Par ailleurs, le gouvernement de Londres a récemment accordé aux habitants de 14 territoires d’outre-mer dépendants de la Grande-Bretagne la citoyenneté britannique à part entière. Cette démarche fait suite au vote définitif par le Parlement de Londres du “British overseas territories act”(BOTA) qui pose le principe de l’octroi de la pleine citoyenneté britannique à tous les citoyens des territoires d’outre-mer qui en font la demande (6).
Applicable depuis le 21 mai 2002, cette loi vise toutes les personnes nées dans l’archipel des Chagos avant leur expulsion vers l’île Maurice et leurs enfants nés à Maurice de père chagossien ou de mère chagossienne. Elle est importante dans la mesure où elle les dispense de visa pour se rendre, à titre touristique ou professionnel, sur le territoire des pays membres de l’Union européenne dont la Grande-Bretagne - y compris en théorie les îles du BIOT - et la France - y compris le département de La Réunion qui est le plus accessible en raison de sa proximité géographique, linguistique et culturelle.
Mais les États-Unis ont fait savoir qu’ils s’opposeraient catégoriquement au retour des Chagossiens à Diego Garcia aussi longtemps que ce territoire insulaire serait utile aux intérêts des puissances occidentales et d’abord aux leurs bien compris.
De surcroît, le gouvernement de Londres vient d’édicter le 10 juin 2004 un nouveau décret-loi interdisant aux Chagossiens “déplacés” à Maurice et aux Seychelles de retourner sur leurs terres natales pour une période indéterminée (7).
Ainsi, les Chagossiens se retrouvent-ils à la case départ après avoir constaté une légère embellie à leur situation. Beaucoup parmi eux sont déjà morts en exil à Maurice ou aux Seychelles et parmi les survivants - nés aux Chagos - combien peuvent raisonnablement espérer revoir les lieux de leur enfance avant de mourir ? Il est difficile de répondre et on ne peut qu’être pessimiste même si "l’espoir au cœur humain est toujours vivace".
(à suivre)
André Oraison
(1) Voir tout particulièrement Oraison (A.), "Le différend anglo-mauricien sur l’archipel des Chagos à la lumière de la théorie des vices du consentement (Le consentement des dirigeants mauriciens a-t-il été entaché par les vices de violence, de dol et de lésion en 1965 lors de la cession à la Grande-Bretagne des îles de Diego Garcia, Peros Banhos et Salomon ?)", RRJDP, 2003/4, pp. 2837-2865.

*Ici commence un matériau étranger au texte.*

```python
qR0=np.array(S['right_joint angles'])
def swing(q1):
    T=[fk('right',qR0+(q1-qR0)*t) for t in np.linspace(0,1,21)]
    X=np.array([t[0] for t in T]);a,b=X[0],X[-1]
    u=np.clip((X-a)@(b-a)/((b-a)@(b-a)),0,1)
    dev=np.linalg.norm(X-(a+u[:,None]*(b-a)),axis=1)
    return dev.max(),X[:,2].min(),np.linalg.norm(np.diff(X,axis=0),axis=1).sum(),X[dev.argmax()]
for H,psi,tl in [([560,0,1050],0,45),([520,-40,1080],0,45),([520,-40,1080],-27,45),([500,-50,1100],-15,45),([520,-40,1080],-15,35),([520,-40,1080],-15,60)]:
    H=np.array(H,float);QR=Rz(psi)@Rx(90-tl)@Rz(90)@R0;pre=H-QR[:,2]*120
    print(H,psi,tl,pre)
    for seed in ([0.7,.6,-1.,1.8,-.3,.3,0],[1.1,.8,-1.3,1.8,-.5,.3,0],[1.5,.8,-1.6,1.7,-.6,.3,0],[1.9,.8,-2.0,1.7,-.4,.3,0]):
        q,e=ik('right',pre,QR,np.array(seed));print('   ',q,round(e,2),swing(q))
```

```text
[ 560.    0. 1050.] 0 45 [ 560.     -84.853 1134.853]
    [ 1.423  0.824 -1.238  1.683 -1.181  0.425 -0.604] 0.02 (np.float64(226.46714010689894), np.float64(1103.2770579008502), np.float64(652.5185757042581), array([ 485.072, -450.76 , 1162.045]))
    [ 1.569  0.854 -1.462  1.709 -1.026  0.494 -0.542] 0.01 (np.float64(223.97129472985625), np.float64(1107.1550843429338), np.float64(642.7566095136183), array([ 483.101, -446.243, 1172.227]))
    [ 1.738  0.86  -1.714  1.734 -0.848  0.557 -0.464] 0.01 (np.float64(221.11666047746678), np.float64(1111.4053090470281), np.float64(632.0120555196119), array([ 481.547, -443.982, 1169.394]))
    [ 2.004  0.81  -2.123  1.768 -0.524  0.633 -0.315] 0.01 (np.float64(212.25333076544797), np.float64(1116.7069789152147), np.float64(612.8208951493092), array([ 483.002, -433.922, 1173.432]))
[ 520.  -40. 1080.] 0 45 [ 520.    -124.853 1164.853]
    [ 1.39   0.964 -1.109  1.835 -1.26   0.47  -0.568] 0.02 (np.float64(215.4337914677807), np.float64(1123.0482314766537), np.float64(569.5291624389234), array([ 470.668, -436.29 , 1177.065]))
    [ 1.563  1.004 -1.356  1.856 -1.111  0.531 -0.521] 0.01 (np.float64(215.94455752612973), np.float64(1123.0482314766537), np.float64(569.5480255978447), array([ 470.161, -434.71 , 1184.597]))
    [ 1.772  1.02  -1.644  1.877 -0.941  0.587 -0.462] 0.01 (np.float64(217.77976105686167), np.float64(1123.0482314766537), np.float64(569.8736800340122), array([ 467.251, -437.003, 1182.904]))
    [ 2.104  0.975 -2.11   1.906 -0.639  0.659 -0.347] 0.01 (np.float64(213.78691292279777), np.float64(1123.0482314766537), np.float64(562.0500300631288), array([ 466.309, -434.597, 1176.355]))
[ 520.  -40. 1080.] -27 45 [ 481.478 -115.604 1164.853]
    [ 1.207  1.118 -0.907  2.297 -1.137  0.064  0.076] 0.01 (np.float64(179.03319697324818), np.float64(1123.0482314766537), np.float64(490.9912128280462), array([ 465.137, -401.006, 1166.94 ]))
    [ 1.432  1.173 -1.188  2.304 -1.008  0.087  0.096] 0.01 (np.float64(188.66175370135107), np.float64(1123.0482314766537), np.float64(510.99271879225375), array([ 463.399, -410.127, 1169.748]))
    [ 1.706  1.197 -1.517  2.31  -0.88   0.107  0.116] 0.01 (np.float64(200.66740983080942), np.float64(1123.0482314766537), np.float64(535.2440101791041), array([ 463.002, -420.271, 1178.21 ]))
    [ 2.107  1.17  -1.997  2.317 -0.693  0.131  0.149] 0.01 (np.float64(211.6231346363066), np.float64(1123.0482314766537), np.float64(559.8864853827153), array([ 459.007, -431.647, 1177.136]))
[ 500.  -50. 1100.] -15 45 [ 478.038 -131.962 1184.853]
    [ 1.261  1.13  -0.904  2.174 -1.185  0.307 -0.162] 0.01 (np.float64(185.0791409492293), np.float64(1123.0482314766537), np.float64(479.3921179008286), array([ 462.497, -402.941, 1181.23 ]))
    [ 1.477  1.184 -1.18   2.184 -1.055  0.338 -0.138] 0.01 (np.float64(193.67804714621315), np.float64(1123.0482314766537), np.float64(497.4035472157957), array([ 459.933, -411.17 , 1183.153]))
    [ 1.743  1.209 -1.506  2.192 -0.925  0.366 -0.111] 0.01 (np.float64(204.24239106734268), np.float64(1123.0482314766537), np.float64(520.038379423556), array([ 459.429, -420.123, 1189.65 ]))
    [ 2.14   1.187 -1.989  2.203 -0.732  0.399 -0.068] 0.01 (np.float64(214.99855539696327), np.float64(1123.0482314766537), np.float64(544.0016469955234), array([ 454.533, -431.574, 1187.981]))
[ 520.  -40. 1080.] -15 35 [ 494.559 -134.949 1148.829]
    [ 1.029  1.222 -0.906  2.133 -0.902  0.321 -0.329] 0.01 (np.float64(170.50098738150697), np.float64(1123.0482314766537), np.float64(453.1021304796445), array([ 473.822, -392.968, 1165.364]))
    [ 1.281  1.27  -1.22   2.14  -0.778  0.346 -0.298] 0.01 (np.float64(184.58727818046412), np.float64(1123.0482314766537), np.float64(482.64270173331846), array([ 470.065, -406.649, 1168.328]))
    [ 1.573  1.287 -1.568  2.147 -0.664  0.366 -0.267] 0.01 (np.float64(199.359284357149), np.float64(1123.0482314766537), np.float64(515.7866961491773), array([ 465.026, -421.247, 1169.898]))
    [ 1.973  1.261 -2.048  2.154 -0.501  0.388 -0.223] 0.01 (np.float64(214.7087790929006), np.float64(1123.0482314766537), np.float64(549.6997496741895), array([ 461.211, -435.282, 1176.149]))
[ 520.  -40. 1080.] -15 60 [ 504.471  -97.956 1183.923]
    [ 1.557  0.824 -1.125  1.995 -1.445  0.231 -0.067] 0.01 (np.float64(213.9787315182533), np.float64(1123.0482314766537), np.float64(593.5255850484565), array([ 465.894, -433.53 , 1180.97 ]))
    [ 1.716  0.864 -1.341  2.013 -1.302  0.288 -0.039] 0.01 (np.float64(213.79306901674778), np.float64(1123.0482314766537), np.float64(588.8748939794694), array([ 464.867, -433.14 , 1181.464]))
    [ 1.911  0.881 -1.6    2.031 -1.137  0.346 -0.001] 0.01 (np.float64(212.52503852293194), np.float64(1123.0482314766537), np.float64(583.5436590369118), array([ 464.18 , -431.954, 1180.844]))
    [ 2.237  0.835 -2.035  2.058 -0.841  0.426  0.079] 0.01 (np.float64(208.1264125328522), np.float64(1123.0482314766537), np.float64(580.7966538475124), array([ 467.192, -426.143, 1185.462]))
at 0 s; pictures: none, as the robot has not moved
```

(2) Voir A/56/PV. 46, p. 17.
(3) Voir "Île Maurice. Le "Diego-Garcia Case", Océan Indien Actuel, juillet 1978, n° 8, p. 18.
(4) Voir Cmnd. 8785 et Treaty Series, n° 6, 1983.
(5) Voir Balmond (L.), "Chronique des faits internationaux", RGDIP, 2001/1, p. 186.
(6) Voir "Un passeport britannique et européen pour les Chagossiens. God save the Chagos", “Le Quotidien de La Réunion”, 23 mai 2002, p. 18.
(7) Voir notamment "Archipel des Chagos. Toutes les îles interdites d’accès aux Chagossiens", “Le Mauricien”, mercredi 16 juin 2004, p. 5.